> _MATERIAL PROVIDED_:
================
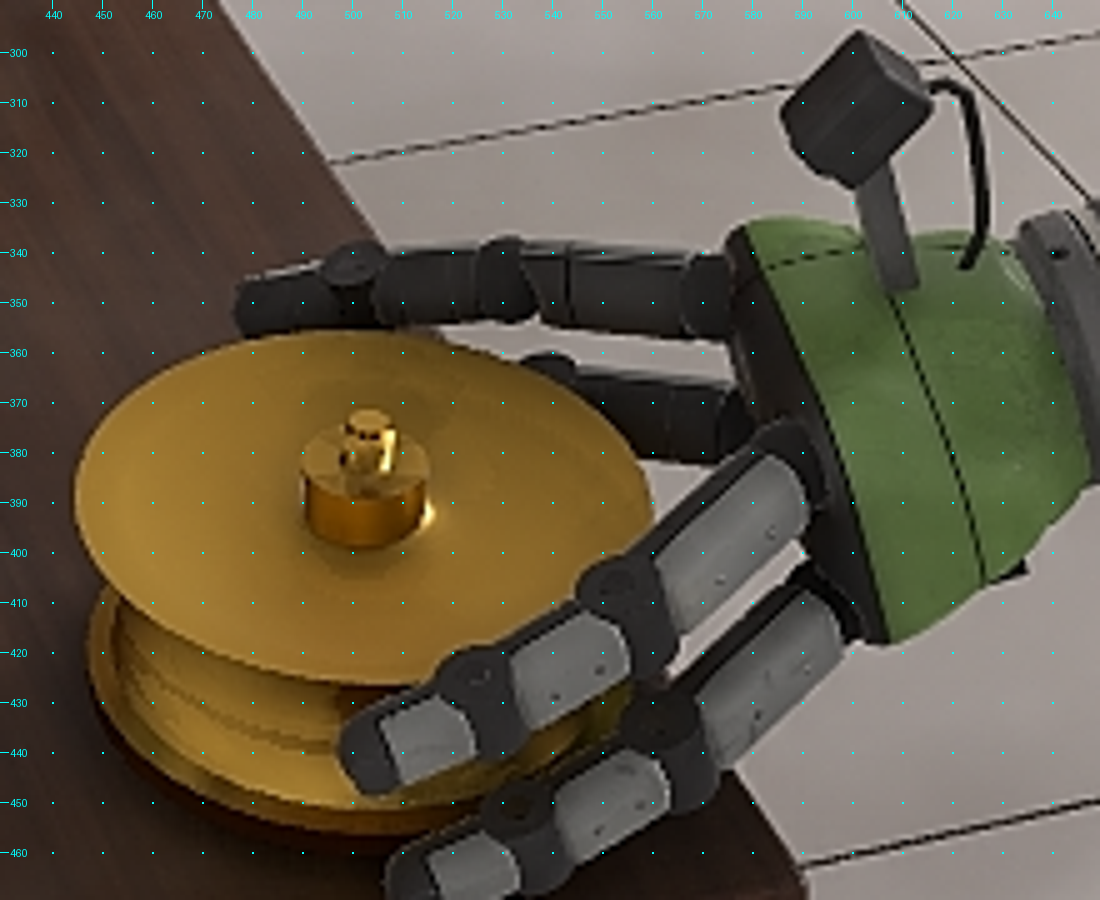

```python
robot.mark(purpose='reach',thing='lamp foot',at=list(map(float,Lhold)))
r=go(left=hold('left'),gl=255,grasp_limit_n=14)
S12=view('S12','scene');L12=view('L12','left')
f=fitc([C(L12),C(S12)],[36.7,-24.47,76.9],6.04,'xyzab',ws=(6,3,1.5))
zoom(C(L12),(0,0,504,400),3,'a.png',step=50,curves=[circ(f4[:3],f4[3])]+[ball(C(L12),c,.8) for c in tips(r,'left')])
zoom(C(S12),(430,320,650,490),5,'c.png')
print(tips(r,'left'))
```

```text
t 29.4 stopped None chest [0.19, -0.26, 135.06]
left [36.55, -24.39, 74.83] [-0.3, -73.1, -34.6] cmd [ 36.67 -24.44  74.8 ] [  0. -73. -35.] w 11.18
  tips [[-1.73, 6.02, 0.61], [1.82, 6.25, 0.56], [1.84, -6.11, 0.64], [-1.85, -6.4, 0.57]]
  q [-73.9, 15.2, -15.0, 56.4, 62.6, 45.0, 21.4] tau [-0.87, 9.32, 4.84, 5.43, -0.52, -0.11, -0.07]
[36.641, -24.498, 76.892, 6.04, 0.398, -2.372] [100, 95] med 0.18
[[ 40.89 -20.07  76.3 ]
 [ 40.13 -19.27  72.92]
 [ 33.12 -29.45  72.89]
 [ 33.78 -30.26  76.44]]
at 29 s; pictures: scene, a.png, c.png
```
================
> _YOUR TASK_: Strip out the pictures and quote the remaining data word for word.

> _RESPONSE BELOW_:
```python
robot.mark(purpose='reach',thing='lamp foot',at=list(map(float,Lhold)))
r=go(left=hold('left'),gl=255,grasp_limit_n=14)
S12=view('S12','scene');L12=view('L12','left')
f=fitc([C(L12),C(S12)],[36.7,-24.47,76.9],6.04,'xyzab',ws=(6,3,1.5))
zoom(C(L12),(0,0,504,400),3,'a.png',step=50,curves=[circ(f4[:3],f4[3])]+[ball(C(L12),c,.8) for c in tips(r,'left')])
zoom(C(S12),(430,320,650,490),5,'c.png')
print(tips(r,'left'))
```

```text
t 29.4 stopped None chest [0.19, -0.26, 135.06]
left [36.55, -24.39, 74.83] [-0.3, -73.1, -34.6] cmd [ 36.67 -24.44  74.8 ] [  0. -73. -35.] w 11.18
  tips [[-1.73, 6.02, 0.61], [1.82, 6.25, 0.56], [1.84, -6.11, 0.64], [-1.85, -6.4, 0.57]]
  q [-73.9, 15.2, -15.0, 56.4, 62.6, 45.0, 21.4] tau [-0.87, 9.32, 4.84, 5.43, -0.52, -0.11, -0.07]
[36.641, -24.498, 76.892, 6.04, 0.398, -2.372] [100, 95] med 0.18
[[ 40.89 -20.07  76.3 ]
 [ 40.13 -19.27  72.92]
 [ 33.12 -29.45  72.89]
 [ 33.78 -30.26  76.44]]
at 29 s; pictures: scene, a.png, c.png
```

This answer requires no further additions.